Altogether the scenery of the Promontory on which the Dutch landed, the southern point of which is the Cape of Good Hope, and on which stands Capetown, is hardly to be beaten for picturesque beauty by any landskip charms elsewhere within the same area.

I was taken down to Constantia where I visited one of the few grape growers among whom the vineyards of this district are divided. I found him with his family living in a fine old Dutch residence,—which had been built I was told by one of the old Dutch Governors when a Governor at the Cape was a very aristocratic personage. Here he keeps a few ostriches, makes a great deal of wine, and has around him as lovely scenery as the eye of man can desire. But he complained bitterly as to the regulations,—or want of regulations,—prevailing in regard to labour. “If an idle people could only be made to work for reasonable wages the place would become a very Paradise!” This is the opinion as to labour which is left behind in all lands in which slavery has prevailed. The man of means, who has capital either in soil or money, does not actually wish for a return to slavery. The feelings which abolished slavery have probably reached his bosom also. But he regrets the control over his fellow creatures which slavery formerly gave him, and he does not see that whether a man be good or bad, idle by nature and habits or industrious, the only compulsion to work should come from hunger and necessity,—and the desire of those good things which industry and industry alone will provide.

On the other side of Capetown,—the other side from the direction towards Wynberg,—there is another and the only other road out of Capetown which leads down to Sea Point, where there is a second pleasant suburb and a second clustering together of villa residences. Here the inhabitants look direct on to Table Bay and have the surges of the Atlantic close to their front doors. The houses at Sea Point are very nice, but they have nothing of the Elysian scenery of Wynberg. Continuing the road from Sea Point the equestrian, or energetic walker, may return by the Kloof,—anglice Cleft,—which brings him back to town by a very picturesque route between the Lion and Table Mountains. This is almost too steep for wheels, or it would claim to be called a third road out of the town.

I was taken to see two schools, the high school at Rondebusch, and a school in the town for coloured lads. At the high school the boys were away for their holidays and therefore I could see nothing but the outside material. I do not doubt but that lads are educated there quite as well as at similar institutions in England. It is under the guidance of a clergyman of the Church of England, and is thoroughly English in all its habits. I found a perfect menagery of interesting animals attached to it, which is an advantage which English schools seldom possess. The animals, which, though wild by nature, were at this place remarkably tame, had, fortunately for me, not gone home for their holidays,—so that, wanting the boys, I could amuse myself with them. I will not speak here of the coloured school, as I must, as I progress, devote a short chapter to the question of Kafir education.

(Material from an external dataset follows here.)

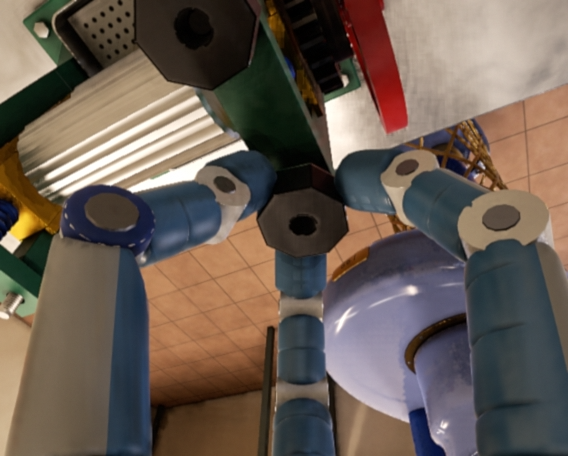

In speaking of the Capital of the Colony I need only further remark that it possesses a completed and adequate dock for the reception of large ships, and a breakwater for the protection of the harbour. The traffic from England to the Cape of Good Hope is now mainly conducted by two Steam Ship Companies, the Union and Donald Currie & Co., which carry the mails with passengers and cargo each way weekly. Many of these vessels are of nearly 3,000 tons burden, some even of more, and at Capetown they are brought into the dock so that passengers walk in and out from the quay without the disagreeable aid of boats. The same comfort has not as yet been afforded at any other port along the coast.